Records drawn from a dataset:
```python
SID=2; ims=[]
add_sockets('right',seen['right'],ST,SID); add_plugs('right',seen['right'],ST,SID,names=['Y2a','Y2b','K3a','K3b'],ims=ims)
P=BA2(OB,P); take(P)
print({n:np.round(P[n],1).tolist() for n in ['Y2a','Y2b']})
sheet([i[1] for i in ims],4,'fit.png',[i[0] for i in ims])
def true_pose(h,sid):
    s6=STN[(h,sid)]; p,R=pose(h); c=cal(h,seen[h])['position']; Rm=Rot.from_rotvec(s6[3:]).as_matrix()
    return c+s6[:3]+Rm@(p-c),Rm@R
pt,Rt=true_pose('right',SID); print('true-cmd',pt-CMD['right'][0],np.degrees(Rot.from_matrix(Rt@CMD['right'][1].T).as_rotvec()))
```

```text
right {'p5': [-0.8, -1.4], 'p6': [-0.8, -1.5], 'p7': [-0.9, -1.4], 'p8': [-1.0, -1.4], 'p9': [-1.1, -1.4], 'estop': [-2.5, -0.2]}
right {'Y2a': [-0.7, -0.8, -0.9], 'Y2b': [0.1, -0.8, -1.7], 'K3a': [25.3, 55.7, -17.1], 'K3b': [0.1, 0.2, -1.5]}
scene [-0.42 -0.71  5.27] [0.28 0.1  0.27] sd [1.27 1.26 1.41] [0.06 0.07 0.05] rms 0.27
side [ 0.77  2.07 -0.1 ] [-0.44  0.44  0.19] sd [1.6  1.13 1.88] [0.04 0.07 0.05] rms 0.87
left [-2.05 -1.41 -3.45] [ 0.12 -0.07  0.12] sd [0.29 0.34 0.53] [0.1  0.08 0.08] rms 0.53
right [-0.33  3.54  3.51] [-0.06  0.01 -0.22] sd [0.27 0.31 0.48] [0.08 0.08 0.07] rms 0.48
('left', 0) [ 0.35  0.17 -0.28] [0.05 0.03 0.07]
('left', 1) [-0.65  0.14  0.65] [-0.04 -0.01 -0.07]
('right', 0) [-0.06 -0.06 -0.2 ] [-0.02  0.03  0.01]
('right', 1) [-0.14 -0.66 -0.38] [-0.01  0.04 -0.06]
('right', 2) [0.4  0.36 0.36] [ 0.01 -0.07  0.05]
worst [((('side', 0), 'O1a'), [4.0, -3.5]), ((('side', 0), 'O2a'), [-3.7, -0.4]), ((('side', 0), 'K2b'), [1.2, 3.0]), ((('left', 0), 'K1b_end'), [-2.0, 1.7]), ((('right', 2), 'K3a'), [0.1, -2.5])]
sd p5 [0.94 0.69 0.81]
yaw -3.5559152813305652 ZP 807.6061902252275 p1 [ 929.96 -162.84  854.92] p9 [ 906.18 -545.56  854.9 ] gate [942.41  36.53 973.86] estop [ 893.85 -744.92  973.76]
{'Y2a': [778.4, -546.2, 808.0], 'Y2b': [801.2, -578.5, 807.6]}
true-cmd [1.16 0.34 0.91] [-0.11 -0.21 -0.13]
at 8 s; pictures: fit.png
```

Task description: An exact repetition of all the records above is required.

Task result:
```python
SID=2; ims=[]
add_sockets('right',seen['right'],ST,SID); add_plugs('right',seen['right'],ST,SID,names=['Y2a','Y2b','K3a','K3b'],ims=ims)
P=BA2(OB,P); take(P)
print({n:np.round(P[n],1).tolist() for n in ['Y2a','Y2b']})
sheet([i[1] for i in ims],4,'fit.png',[i[0] for i in ims])
def true_pose(h,sid):
    s6=STN[(h,sid)]; p,R=pose(h); c=cal(h,seen[h])['position']; Rm=Rot.from_rotvec(s6[3:]).as_matrix()
    return c+s6[:3]+Rm@(p-c),Rm@R
pt,Rt=true_pose('right',SID); print('true-cmd',pt-CMD['right'][0],np.degrees(Rot.from_matrix(Rt@CMD['right'][1].T).as_rotvec()))
```

```text
right {'p5': [-0.8, -1.4], 'p6': [-0.8, -1.5], 'p7': [-0.9, -1.4], 'p8': [-1.0, -1.4], 'p9': [-1.1, -1.4], 'estop': [-2.5, -0.2]}
right {'Y2a': [-0.7, -0.8, -0.9], 'Y2b': [0.1, -0.8, -1.7], 'K3a': [25.3, 55.7, -17.1], 'K3b': [0.1, 0.2, -1.5]}
scene [-0.42 -0.71  5.27] [0.28 0.1  0.27] sd [1.27 1.26 1.41] [0.06 0.07 0.05] rms 0.27
side [ 0.77  2.07 -0.1 ] [-0.44  0.44  0.19] sd [1.6  1.13 1.88] [0.04 0.07 0.05] rms 0.87
left [-2.05 -1.41 -3.45] [ 0.12 -0.07  0.12] sd [0.29 0.34 0.53] [0.1  0.08 0.08] rms 0.53
right [-0.33  3.54  3.51] [-0.06  0.01 -0.22] sd [0.27 0.31 0.48] [0.08 0.08 0.07] rms 0.48
('left', 0) [ 0.35  0.17 -0.28] [0.05 0.03 0.07]
('left', 1) [-0.65  0.14  0.65] [-0.04 -0.01 -0.07]
('right', 0) [-0.06 -0.06 -0.2 ] [-0.02  0.03  0.01]
('right', 1) [-0.14 -0.66 -0.38] [-0.01  0.04 -0.06]
('right', 2) [0.4  0.36 0.36] [ 0.01 -0.07  0.05]
worst [((('side', 0), 'O1a'), [4.0, -3.5]), ((('side', 0), 'O2a'), [-3.7, -0.4]), ((('side', 0), 'K2b'), [1.2, 3.0]), ((('left', 0), 'K1b_end'), [-2.0, 1.7]), ((('right', 2), 'K3a'), [0.1, -2.5])]
sd p5 [0.94 0.69 0.81]
yaw -3.5559152813305652 ZP 807.6061902252275 p1 [ 929.96 -162.84  854.92] p9 [ 906.18 -545.56  854.9 ] gate [942.41  36.53 973.86] estop [ 893.85 -744.92  973.76]
{'Y2a': [778.4, -546.2, 808.0], 'Y2b': [801.2, -578.5, 807.6]}
true-cmd [1.16 0.34 0.91] [-0.11 -0.21 -0.13]
at 8 s; pictures: fit.png
```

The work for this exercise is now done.